Burgers hebben weliswaar het recht om ‘slechte’ keuzes te maken, maar volgens Bruers is het belangrijk om een verschil te maken tussen collectieve en individuele schade. Wandelaars die tijdens hun deelname aan een hete Dodentocht gezondheidsproblemen krijgen, kiezen daar op zich zelf voor. Wie in tijden van langdurige droogte water verkwist, brengt ook anderen schade toe. Het is dus logisch dat overheden strenger tegen de tweede categorie optreden. “Wie tijdens een hittegolf deelneemt aan de Dodentocht, kan dan bijvoorbeeld een hogere verzekeringskost betalen. Als het misgaat, draait de samenleving niet volledig op voor de ziekenhuiskosten.”

Als een regering toch individuele risico’s wil voorkomen, kan ze dat ook doen door in te zetten op wat in de sociale wetenschappen libertair paternalisme genoemd wordt. Daarbij blijft de keuzevrijheid bestaan, maar wordt er bijvoorbeeld via nudging toch op een bepaalde optie aangestuurd. Soms is het efficiënter om het vermanende vingertje achterwege te laten. In 2018 werkte het sproeiverbod bijvoorbeeld averechts, terwijl het waterverbruik deze zomer zonder grote maatregelen wel daalt. 

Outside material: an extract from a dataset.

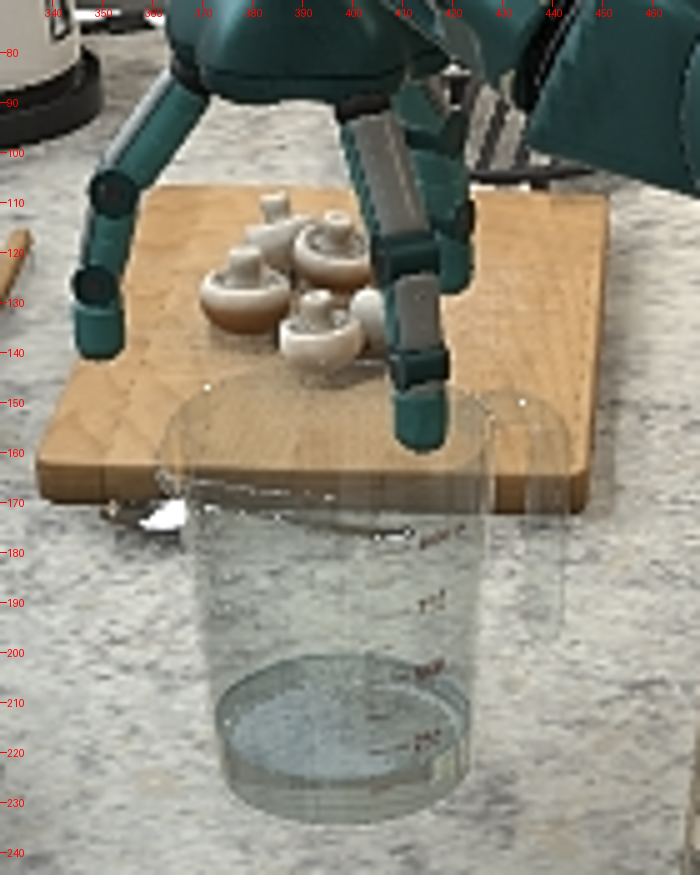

Het ziet er niet naar uit dat de problematiek van ‘betuttelende’ overheden de komende jaren zal wegebben. De klimaatverandering en de oorlogseconomie vragen straks om doortastende beleidskeuzes die verder gaan dan suggesties. Om het draagvlak bij de bevolking daarvoor te vergroten, is het volgens communicatie-expert Reinout Van Zandycke belangrijk dat politici hun keuzes goed uitleggen. Het is onmogelijk om iedereen te overtuigen, maar transparante beslissingen en extra uitleg verkleinen de kans dat mensen het gevoel krijgen dat ze gepamperd worden. Tijdens de coronacrisis zette de overheid volgens de expert al stappen vooruit op dat vlak, maar er blijft werk aan de winkel. “Soms is er ook gewoon niet genoeg tijd om aan nudging te doen of volstaat dat niet. Dan wil je niet iedereen overtuigen, maar moet wel iedereen beschermd worden. Dat vraagt om een andere aanpak”, aldus Van Zandycke.